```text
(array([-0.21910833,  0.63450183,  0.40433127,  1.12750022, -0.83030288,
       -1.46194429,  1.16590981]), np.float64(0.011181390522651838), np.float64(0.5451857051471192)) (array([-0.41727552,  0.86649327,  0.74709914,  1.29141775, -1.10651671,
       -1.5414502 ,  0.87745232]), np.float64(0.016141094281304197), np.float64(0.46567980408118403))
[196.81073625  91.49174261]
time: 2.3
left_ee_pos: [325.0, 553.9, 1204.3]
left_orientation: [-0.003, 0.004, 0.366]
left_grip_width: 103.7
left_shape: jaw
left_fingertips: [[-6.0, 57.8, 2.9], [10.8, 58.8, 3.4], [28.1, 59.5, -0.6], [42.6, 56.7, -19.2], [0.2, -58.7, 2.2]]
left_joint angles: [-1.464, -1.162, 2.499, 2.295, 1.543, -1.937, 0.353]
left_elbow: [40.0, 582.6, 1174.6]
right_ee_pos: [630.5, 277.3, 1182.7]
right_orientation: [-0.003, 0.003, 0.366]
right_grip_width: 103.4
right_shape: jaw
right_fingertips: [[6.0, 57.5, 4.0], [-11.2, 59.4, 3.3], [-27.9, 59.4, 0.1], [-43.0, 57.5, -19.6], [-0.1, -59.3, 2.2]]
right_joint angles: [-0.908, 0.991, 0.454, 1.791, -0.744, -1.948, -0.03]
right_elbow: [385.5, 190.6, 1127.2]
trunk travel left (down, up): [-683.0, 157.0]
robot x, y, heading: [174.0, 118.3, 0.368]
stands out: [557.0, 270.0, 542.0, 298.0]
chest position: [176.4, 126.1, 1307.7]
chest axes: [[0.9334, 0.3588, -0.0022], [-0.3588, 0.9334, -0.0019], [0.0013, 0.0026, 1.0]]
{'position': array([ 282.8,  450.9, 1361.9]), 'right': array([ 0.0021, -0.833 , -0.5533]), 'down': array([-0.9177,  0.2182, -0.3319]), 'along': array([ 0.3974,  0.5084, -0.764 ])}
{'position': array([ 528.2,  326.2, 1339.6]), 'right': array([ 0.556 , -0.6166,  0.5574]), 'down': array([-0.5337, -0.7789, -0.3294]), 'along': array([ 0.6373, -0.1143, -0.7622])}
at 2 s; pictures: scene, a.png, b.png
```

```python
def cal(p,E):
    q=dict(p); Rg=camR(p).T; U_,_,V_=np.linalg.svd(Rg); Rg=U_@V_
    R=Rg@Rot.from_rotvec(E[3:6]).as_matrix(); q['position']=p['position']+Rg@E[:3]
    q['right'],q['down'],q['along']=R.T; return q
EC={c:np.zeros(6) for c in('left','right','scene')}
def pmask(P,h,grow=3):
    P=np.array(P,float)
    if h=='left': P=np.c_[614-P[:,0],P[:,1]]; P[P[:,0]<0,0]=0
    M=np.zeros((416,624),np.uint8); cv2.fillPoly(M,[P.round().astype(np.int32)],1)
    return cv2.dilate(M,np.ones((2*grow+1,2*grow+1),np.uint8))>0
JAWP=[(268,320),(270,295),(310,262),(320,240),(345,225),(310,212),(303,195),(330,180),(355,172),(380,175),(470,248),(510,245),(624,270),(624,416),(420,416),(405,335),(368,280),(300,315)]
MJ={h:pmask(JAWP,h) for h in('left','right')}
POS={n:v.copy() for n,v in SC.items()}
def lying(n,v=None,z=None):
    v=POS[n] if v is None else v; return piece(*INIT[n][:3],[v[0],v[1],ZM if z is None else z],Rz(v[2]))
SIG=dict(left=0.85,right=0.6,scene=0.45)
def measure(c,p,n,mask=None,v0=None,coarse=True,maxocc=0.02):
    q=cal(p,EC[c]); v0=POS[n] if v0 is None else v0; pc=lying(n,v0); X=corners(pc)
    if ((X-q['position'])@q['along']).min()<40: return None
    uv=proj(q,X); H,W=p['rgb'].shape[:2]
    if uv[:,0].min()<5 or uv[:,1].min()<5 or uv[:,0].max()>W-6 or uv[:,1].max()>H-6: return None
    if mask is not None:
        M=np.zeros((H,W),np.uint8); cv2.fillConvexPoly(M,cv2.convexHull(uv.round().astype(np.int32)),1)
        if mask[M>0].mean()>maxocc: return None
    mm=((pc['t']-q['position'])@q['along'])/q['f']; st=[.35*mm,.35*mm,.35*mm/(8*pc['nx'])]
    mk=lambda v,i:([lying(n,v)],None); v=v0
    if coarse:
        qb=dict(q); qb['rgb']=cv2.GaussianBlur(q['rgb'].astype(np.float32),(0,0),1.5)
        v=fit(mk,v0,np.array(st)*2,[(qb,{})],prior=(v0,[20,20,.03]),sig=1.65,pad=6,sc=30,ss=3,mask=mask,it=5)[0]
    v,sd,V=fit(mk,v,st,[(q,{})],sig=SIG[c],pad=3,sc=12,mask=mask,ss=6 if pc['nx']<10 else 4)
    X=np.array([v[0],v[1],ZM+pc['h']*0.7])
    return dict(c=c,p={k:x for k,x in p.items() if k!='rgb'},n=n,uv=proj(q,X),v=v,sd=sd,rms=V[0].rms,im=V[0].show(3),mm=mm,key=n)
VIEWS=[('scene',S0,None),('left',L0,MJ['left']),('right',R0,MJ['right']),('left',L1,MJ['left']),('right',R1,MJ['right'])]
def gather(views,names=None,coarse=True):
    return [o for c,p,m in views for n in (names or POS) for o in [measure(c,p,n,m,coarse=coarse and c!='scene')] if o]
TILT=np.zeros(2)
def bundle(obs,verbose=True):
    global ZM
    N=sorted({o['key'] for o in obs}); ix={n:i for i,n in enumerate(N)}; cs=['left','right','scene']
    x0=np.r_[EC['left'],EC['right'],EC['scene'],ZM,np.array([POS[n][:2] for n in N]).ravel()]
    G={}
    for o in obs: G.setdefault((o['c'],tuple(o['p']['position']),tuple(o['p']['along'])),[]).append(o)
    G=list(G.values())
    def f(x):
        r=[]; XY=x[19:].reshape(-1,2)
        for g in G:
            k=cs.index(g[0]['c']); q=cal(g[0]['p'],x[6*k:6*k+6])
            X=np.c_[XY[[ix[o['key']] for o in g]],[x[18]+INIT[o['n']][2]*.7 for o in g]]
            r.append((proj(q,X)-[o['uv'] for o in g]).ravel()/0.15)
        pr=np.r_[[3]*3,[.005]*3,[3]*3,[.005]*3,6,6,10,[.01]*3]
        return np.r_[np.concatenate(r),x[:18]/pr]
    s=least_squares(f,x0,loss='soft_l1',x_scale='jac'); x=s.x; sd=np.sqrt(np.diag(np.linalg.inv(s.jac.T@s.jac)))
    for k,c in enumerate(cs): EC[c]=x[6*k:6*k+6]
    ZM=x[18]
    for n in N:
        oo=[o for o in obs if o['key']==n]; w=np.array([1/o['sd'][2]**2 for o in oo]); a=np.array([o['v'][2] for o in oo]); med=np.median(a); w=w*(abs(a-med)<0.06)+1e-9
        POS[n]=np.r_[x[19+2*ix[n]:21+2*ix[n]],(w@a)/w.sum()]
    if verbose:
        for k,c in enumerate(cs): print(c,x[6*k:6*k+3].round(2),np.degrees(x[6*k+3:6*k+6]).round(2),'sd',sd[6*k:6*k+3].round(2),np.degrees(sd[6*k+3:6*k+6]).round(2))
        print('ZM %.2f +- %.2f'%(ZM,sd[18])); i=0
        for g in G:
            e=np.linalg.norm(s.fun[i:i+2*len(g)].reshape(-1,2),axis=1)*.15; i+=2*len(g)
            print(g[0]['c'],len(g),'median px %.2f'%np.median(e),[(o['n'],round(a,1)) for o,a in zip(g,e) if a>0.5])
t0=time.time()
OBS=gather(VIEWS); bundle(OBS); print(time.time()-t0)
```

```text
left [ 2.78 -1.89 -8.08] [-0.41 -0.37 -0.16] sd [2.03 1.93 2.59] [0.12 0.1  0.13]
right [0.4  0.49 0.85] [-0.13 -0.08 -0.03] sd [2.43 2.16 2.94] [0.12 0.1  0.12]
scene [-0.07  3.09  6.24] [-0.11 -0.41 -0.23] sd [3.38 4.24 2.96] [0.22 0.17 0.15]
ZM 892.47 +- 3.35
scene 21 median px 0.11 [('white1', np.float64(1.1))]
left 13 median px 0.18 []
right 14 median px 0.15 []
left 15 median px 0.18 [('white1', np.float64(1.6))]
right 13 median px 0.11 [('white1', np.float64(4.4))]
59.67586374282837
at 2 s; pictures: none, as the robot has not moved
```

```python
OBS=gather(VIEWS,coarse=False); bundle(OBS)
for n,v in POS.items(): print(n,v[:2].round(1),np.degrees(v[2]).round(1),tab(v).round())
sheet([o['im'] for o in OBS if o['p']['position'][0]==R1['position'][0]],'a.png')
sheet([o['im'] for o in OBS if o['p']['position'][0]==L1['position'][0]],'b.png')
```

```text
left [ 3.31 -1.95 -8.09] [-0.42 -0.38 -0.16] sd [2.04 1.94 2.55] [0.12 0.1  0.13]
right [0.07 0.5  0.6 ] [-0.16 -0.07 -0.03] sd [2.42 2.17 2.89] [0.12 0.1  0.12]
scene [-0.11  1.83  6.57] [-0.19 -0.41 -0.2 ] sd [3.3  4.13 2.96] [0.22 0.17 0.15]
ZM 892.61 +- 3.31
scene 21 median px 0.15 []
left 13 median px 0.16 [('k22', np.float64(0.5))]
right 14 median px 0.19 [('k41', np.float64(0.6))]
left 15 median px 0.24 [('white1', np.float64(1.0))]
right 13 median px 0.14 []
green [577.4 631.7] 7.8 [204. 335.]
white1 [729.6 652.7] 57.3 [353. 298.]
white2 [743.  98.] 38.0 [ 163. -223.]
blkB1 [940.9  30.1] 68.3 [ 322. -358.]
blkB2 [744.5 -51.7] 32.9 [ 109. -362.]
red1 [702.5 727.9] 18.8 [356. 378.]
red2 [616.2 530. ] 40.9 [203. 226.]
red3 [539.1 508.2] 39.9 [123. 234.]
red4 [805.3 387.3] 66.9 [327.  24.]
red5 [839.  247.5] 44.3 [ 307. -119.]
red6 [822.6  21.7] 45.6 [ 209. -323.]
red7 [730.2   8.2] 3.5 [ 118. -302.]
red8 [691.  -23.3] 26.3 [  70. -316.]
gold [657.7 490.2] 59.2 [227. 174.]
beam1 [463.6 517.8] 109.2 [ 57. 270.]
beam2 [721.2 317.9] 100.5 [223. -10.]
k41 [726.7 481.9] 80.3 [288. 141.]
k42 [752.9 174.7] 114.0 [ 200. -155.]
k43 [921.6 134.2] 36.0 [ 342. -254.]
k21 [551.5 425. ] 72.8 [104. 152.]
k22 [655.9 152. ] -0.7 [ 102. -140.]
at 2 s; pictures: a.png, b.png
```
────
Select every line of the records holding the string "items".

POS={n:v.copy() for n,v in SC.items()}
    return dict(c=c,p={k:x for k,x in p.items() if k!='rgb'},n=n,uv=proj(q,X),v=v,sd=sd,rms=V[0].rms,im=V[0].show(3),mm=mm,key=n)
for n,v in POS.items(): print(n,v[:2].round(1),np.degrees(v[2]).round(1),tab(v).round())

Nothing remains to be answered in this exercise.